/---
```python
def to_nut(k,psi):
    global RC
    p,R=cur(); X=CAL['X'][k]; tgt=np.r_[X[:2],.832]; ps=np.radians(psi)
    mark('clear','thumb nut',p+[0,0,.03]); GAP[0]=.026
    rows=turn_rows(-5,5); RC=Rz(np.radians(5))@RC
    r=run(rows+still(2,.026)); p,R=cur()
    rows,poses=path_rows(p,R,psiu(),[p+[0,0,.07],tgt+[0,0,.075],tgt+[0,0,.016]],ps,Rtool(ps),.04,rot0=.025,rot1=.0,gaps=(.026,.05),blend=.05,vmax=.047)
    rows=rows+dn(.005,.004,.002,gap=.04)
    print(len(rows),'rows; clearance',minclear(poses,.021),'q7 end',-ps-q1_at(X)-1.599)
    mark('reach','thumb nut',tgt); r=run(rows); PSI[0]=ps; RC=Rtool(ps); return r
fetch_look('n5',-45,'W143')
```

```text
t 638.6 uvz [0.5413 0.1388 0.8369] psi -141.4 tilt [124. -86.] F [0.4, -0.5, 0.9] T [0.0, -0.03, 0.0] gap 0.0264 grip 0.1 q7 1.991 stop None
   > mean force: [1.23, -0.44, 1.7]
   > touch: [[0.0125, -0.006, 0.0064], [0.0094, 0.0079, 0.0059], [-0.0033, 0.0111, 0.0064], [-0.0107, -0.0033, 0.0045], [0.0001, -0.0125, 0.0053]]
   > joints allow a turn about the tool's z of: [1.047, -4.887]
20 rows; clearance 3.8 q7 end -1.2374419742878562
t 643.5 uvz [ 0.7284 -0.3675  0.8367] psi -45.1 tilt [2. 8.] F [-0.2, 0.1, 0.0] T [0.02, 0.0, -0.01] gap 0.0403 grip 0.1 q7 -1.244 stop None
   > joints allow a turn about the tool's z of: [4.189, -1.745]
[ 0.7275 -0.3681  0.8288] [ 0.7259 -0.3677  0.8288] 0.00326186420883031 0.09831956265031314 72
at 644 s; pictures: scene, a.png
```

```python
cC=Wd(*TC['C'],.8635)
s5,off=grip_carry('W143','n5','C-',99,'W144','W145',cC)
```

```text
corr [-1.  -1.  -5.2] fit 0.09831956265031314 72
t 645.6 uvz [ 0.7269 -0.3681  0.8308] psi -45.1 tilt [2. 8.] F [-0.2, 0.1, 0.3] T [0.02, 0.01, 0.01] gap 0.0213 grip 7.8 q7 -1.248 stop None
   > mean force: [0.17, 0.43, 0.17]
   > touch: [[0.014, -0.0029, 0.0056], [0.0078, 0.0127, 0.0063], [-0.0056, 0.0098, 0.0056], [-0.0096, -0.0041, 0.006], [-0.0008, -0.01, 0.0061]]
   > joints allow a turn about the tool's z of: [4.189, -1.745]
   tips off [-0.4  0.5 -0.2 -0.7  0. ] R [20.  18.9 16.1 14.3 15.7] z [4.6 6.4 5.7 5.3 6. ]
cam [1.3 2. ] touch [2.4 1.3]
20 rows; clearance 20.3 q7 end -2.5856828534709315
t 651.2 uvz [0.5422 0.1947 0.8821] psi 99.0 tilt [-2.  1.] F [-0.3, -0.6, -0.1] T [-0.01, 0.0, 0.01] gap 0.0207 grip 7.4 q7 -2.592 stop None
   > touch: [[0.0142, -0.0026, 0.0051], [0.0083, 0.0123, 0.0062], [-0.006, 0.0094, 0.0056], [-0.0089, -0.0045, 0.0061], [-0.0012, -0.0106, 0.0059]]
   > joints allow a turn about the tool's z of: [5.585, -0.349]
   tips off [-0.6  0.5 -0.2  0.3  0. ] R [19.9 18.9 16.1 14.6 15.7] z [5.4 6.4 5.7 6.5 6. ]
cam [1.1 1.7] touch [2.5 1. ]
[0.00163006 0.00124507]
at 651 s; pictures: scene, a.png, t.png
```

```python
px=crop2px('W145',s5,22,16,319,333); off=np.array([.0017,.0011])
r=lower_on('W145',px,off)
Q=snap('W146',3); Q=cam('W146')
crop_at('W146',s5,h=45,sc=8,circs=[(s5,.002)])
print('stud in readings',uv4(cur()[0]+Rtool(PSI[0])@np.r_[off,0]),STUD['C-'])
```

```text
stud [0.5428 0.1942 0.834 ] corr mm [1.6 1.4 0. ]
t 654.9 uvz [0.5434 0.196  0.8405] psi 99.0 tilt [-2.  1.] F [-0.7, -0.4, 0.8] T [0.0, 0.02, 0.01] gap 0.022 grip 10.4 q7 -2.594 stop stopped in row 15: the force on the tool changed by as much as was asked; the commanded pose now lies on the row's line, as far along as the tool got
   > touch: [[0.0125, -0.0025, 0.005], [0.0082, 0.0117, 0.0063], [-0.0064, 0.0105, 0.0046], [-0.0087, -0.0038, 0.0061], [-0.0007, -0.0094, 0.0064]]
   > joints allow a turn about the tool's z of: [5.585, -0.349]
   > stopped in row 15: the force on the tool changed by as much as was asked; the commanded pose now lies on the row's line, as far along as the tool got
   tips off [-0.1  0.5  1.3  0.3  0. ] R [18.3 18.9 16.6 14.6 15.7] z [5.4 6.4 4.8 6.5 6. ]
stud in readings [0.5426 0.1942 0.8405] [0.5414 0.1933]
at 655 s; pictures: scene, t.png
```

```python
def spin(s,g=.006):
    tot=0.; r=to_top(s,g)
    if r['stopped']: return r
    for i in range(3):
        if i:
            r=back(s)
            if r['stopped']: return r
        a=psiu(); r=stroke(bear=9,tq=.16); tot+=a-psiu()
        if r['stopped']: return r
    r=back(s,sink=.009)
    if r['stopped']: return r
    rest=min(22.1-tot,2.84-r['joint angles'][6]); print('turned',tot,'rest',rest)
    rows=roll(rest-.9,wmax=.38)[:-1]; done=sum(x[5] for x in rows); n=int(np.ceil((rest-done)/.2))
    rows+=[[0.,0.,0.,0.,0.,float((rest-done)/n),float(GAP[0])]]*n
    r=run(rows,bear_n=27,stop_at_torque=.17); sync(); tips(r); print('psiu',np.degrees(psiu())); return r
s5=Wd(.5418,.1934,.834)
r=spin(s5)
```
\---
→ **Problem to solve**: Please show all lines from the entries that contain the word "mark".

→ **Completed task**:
    mark('clear','thumb nut',p+[0,0,.03]); GAP[0]=.026
    mark('reach','thumb nut',tgt); r=run(rows); PSI[0]=ps; RC=Rtool(ps); return r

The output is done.